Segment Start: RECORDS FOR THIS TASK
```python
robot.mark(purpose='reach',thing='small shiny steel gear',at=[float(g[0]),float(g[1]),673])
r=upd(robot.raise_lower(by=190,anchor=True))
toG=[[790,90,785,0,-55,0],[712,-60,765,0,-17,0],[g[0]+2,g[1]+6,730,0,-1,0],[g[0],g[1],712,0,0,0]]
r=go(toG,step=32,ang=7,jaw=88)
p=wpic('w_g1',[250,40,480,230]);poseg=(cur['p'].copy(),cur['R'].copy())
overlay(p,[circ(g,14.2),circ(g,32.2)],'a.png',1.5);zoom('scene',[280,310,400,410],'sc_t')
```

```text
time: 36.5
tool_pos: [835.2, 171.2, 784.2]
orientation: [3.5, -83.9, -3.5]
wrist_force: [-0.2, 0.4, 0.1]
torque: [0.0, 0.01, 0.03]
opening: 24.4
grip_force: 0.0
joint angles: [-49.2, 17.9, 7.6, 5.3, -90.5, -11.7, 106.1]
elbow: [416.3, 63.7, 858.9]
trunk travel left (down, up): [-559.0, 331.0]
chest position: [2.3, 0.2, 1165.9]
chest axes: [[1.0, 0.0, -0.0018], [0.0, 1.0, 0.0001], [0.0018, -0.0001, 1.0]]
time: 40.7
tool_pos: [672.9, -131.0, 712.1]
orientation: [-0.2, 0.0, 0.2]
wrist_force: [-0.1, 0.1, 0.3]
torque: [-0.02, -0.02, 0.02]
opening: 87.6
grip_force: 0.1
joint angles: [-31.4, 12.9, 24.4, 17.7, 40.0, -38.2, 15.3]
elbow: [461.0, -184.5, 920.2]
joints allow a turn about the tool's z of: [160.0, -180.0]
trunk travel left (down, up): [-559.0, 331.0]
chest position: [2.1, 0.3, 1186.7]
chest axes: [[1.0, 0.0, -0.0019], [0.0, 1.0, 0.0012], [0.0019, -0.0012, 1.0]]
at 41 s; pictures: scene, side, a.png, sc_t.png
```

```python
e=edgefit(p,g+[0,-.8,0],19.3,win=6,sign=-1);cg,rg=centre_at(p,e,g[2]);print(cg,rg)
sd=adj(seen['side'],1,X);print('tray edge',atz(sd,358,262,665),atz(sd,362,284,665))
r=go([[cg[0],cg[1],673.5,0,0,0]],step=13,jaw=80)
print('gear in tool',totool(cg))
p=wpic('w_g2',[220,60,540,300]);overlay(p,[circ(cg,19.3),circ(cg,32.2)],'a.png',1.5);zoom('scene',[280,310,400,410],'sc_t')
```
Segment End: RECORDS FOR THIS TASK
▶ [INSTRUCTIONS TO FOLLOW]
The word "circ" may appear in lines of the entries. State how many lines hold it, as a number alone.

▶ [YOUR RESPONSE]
2